O que me acontece acredito suceder à maioria das pessoas, a si quase aposto. Nas noites mais longas, de insónias, voltamos a imagens que parecem pertencer a outras vidas. Coisas vividas por pessoas que, apesar de muito parecidas connosco, não são o que nos tornámos. Tornar à infância é um exercício entre o que julgamos que sentimos e o que queremos empolar de positivo ou esquecer de negativo. Vejo-me na fotografia de outros tempos; que laços me ligam àquele miúdo de sorriso triste? Sou um fantasma dele ou ele uma presença na minha?

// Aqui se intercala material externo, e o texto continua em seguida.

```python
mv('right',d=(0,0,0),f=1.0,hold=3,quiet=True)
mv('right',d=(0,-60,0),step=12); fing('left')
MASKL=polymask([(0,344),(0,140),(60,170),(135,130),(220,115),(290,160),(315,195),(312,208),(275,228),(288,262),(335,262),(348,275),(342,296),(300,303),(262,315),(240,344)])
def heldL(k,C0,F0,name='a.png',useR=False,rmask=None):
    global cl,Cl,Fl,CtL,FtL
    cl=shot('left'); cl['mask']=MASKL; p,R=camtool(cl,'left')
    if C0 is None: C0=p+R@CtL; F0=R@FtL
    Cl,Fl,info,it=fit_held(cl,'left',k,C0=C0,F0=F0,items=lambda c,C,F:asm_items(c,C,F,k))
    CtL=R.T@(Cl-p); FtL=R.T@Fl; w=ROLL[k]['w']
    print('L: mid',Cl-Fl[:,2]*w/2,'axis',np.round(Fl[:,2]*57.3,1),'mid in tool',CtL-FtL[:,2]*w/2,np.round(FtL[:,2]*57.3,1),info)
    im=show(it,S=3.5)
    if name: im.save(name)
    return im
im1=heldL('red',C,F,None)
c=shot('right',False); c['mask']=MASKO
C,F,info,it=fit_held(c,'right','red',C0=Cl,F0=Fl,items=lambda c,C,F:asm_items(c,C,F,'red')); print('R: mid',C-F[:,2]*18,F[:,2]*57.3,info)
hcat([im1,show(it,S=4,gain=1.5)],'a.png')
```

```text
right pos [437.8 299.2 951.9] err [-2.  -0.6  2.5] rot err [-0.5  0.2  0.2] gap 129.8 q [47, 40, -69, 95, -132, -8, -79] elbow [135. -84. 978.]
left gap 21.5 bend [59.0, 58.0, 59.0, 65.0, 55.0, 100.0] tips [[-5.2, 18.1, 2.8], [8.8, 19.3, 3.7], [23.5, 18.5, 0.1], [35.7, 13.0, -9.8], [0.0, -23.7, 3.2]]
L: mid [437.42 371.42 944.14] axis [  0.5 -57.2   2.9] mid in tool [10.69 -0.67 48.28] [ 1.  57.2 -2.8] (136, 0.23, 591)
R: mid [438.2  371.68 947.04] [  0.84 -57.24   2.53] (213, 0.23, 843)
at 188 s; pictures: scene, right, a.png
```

Ontem, apeteceu-me voltar a ser o pequeno Luís. Regressar atrás. Fechei então os olhos ao ouvir a buzina do tio Manel – não demorei a escutar os passos da avó Joaquina que, como sempre, se levantou do sofá e foi à rua dar um beijinho ao seu mais velho. Muitas vezes não sei se me levanto também, se acendo a luz e calço qualquer coisa para os reencontrar. Deixo-me sempre ficar, a verdade é essa. Ainda não, penso sempre.

Estranhos pensamentos.

Próprios de estar sozinho, mesmo com os outros. Na solidão, o silêncio ensurdece. Qualquer ruído parece sempre demasiado distante ou demasiado próximo – quando o ouvimos longe julgamos ser uma metáfora do que sentimos, quando o pressentimos perto pensamos serem fantasmas ou a nossa cabeça. Na solidão morre-se assim. Umas vezes acompanhados, noutras vezes, sozinhos. Sim. Podemos asfixiar de solidão com gente à volta e uma cama partilhada. E podemos viver tranquilos estando absolutamente sozinhos. A solidão é democrática e silenciosa. E é sempre nela que regressamos à infância.

Campo mágico esse. Para onde 'viajo' quando estou com eles. Quando lhes conto histórias que menosprezam fazendo-me sentir que pertenço a um outro filme, torno ao que fui e concluo que me fazem o que fiz aos meus. Um dia os meus netos farão o mesmo. É bom que se habituem à ideia. E que recusem a irritante ideia de que devem fazer o que está predeterminado, o que os outros esperam que façam, dizer as palavras certas, escutar reverentemente, usar os mesmos perfumes, roupas, ler os mesmos livros, canções, equações, votar nos mesmos partidos, frequentar os mesmos restaurantes, não pensar pela cabeça que apenas a eles pertence. Que recusem essa ideia. Se o fizerem está tudo bem. Isso disse-lhes no almoço, digo-lhes sempre que posso.